2004-03-10 Thread Charlie Rubeor
Off the top of my head, the default permissions and umask are 666 and 022,
respectively.  Subtracting the two gives you 644 or -rw-r--r--, which is
what the UOJ code gave you.  When you telnet, the .profile usually sets the
umask to 002.  Subtracting 002 from 666 gives you -rw-rw-r--, which is what
you got when you logged in.

So, without knowing the UOJ code, can you add umask 002 or umask
ug=rw,o=r

-Original Message-
From: Wendy Smoak [mailto:[EMAIL PROTECTED] 
Sent: Wednesday, March 10, 2004 11:39 AM
To: U2 Users Discussion List
Subject: File permissions problem with UniObjects for Java



I have some UOJ code that runs a program on the database host and creates a
file in _HOLD_.

This is on HP-UX 11, and _HOLD_ has these permissions:
drwxrws---   2 user1live 37888 Mar 10 09:08 _HOLD_ 

But, when I run the UOJ program, the file gets created like this:
-rw-r--r--   1 user2live  4729 Mar 10 08:59
FFAREP.02.WSMOAK.031004

We use a single user ID for all UOJ connections, so everything created by
UOJ is owned by that user.

These incorrect permissions (should be -rw-rw---) cause major problems
because now if the user runs the report from the telnet interface while
logged in as himself, he cannot overwrite the file.  He keeps getting the
last one created from the UOJ code (web interface) no matter what parameters
he fills in.

The permissions are set properly if I log in as myself and run the same
program from the colon prompt:
-rw-rw   1 user3 live 3158 Mar 10 09:28
FFAREP.02.WSMOAK.031004 
(And if I just use touch to create an empty file.)

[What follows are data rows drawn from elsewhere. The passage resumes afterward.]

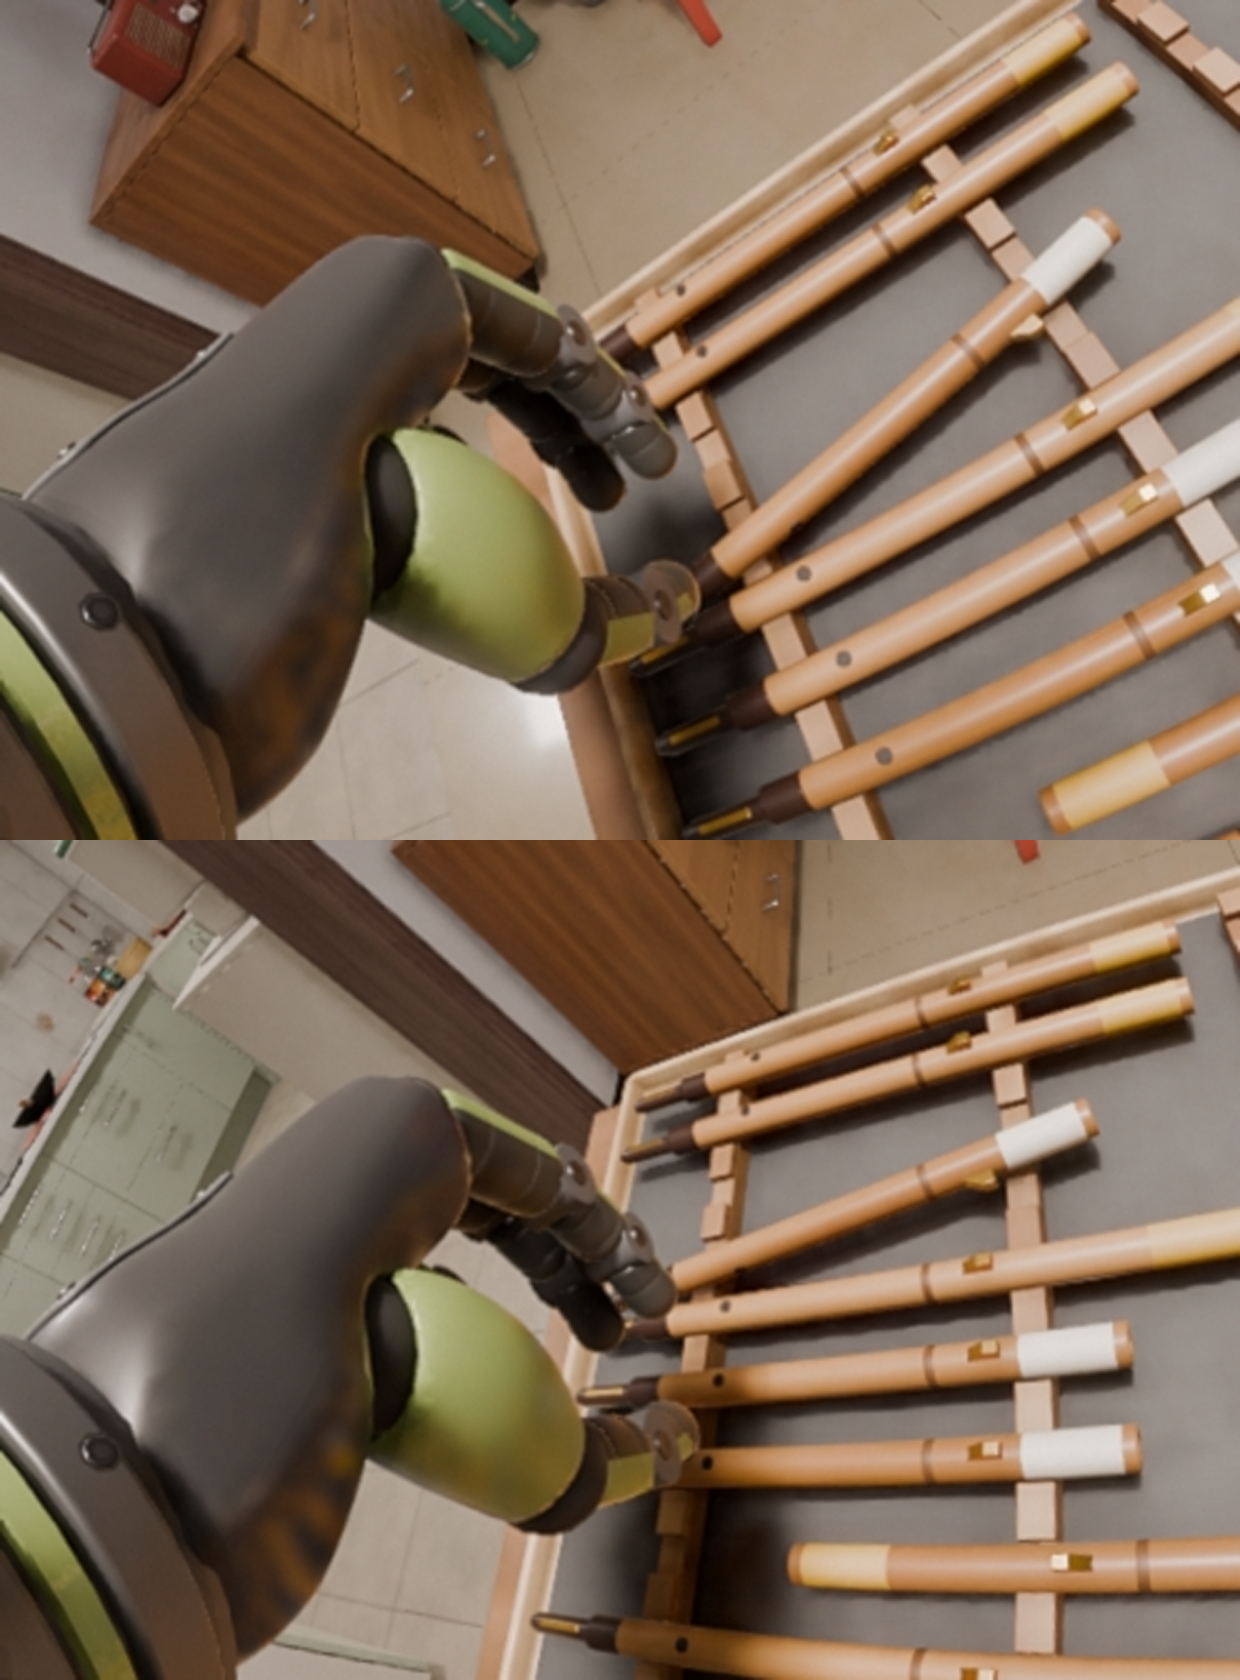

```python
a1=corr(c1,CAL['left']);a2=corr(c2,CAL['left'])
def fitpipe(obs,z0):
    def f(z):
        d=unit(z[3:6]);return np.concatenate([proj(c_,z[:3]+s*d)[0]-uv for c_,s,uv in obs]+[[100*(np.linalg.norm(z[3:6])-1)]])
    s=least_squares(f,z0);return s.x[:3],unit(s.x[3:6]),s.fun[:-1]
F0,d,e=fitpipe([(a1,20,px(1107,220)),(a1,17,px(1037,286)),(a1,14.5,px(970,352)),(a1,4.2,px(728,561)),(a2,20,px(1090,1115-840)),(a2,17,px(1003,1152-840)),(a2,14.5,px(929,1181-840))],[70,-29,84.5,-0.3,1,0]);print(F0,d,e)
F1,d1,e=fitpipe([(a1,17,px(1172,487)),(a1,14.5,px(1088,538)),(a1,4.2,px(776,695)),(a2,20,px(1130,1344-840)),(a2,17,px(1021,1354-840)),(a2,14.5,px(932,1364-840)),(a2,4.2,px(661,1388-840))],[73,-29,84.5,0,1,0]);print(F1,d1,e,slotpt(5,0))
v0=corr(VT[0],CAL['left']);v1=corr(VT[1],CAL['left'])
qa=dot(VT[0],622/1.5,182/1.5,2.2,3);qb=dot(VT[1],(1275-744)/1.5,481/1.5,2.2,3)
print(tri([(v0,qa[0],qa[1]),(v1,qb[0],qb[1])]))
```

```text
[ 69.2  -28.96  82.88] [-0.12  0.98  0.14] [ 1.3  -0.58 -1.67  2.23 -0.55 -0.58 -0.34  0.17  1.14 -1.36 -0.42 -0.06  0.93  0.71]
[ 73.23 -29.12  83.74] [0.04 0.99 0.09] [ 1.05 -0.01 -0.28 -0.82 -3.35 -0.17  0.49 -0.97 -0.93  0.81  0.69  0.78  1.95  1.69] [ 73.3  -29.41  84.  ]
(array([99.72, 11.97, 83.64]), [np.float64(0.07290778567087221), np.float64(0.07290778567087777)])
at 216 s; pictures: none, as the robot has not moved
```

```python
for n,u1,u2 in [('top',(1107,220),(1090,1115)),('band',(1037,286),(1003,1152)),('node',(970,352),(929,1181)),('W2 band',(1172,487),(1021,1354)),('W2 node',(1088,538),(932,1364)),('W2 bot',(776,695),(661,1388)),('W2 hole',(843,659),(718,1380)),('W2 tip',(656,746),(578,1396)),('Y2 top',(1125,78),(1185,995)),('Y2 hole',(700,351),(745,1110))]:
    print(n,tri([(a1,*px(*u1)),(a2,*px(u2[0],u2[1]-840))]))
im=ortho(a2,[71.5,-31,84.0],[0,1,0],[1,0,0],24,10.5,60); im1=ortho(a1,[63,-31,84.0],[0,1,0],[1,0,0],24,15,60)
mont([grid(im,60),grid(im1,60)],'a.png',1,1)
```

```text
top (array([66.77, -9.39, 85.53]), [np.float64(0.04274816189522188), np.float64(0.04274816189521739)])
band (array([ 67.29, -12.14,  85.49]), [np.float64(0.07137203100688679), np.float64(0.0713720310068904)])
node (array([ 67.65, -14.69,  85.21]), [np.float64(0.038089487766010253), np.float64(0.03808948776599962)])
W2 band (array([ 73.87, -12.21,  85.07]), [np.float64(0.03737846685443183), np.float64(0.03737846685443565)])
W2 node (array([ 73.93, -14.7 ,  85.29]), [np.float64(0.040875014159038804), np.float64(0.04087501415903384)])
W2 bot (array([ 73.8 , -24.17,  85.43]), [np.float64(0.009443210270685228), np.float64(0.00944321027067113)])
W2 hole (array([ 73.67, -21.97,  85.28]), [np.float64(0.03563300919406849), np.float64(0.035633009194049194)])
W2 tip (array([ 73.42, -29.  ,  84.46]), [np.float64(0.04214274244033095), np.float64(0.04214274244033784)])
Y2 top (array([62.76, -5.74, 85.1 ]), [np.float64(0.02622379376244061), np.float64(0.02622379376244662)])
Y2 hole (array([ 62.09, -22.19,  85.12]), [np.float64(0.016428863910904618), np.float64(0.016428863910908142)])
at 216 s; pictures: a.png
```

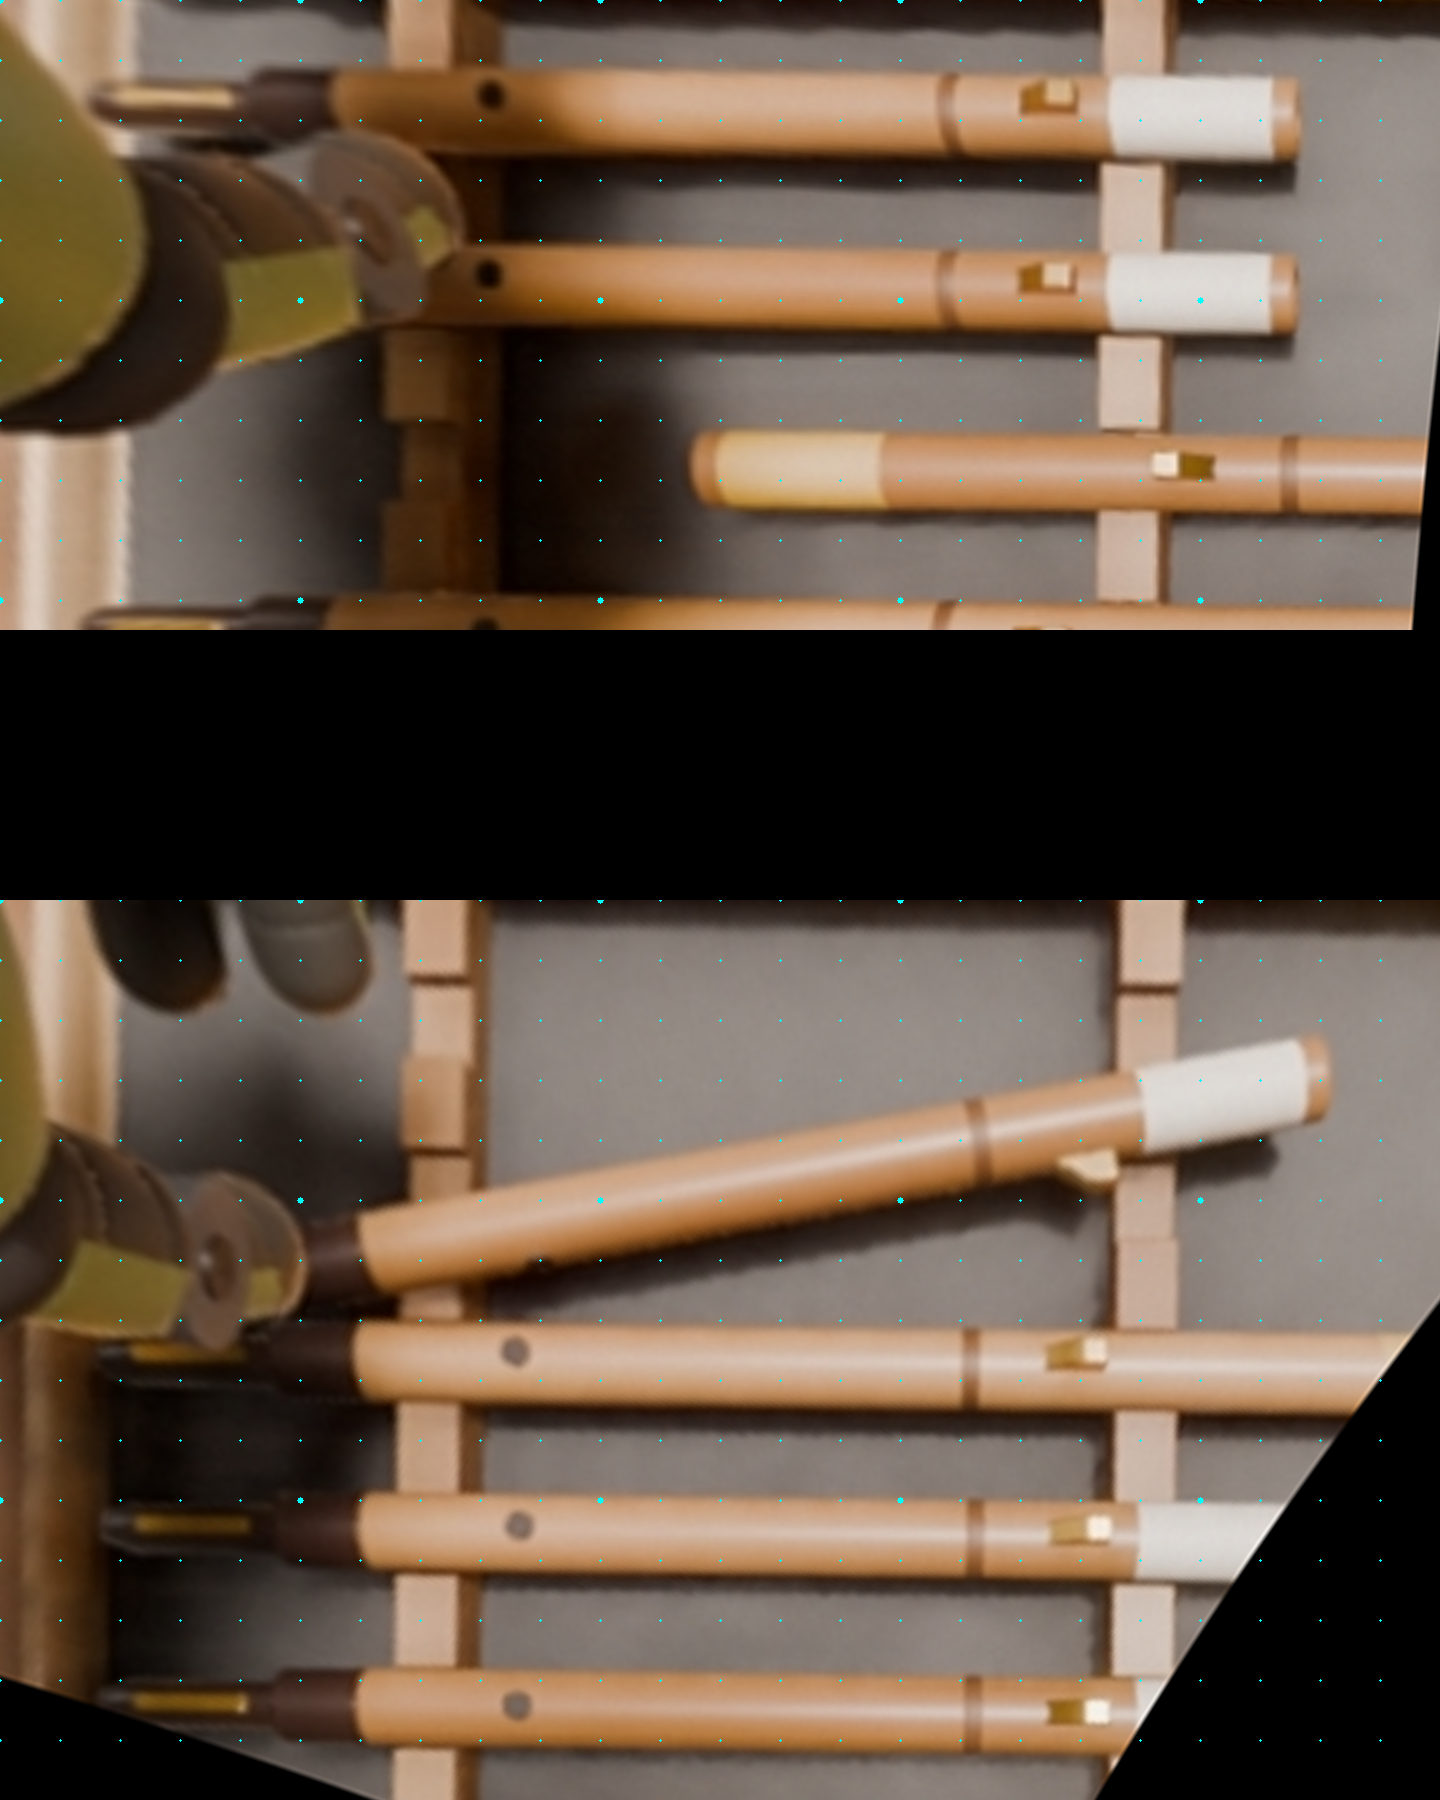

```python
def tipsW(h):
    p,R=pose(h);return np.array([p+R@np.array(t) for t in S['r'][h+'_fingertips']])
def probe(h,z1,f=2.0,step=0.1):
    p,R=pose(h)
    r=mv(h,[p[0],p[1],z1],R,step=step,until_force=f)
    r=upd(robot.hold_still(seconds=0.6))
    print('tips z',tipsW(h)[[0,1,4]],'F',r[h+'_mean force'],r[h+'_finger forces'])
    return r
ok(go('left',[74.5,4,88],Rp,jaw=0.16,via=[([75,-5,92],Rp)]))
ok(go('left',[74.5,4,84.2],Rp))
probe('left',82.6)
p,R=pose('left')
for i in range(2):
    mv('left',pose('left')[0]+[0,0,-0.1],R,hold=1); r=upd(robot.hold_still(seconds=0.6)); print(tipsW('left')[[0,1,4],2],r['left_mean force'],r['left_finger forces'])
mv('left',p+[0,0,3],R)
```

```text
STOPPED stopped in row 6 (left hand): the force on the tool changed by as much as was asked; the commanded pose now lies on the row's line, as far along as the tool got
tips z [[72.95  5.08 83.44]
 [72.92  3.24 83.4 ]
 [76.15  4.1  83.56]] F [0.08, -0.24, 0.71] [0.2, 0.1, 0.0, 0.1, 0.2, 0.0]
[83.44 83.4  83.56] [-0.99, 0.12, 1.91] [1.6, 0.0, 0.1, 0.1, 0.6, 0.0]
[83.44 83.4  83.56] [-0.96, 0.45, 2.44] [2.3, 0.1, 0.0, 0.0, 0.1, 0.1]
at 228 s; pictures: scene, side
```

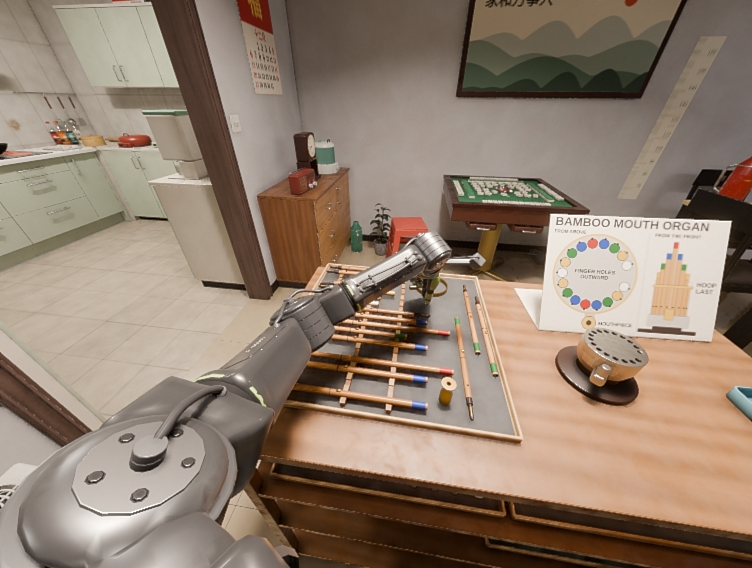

I'm not sure what's happening.  Is there a umask somewhere that's
subtracting my group write permission?  But a umask could not *add* the
world readable permission, so I don't think that's it.  Default permissions
somewhere in the OS?

If I have to I can always PCPERFORM a chmod in the program that creates the
file, but I'd much prefer that it work the same way from UOJ as from the
colon prompt.

Does anyone know what's going on and how to fix it?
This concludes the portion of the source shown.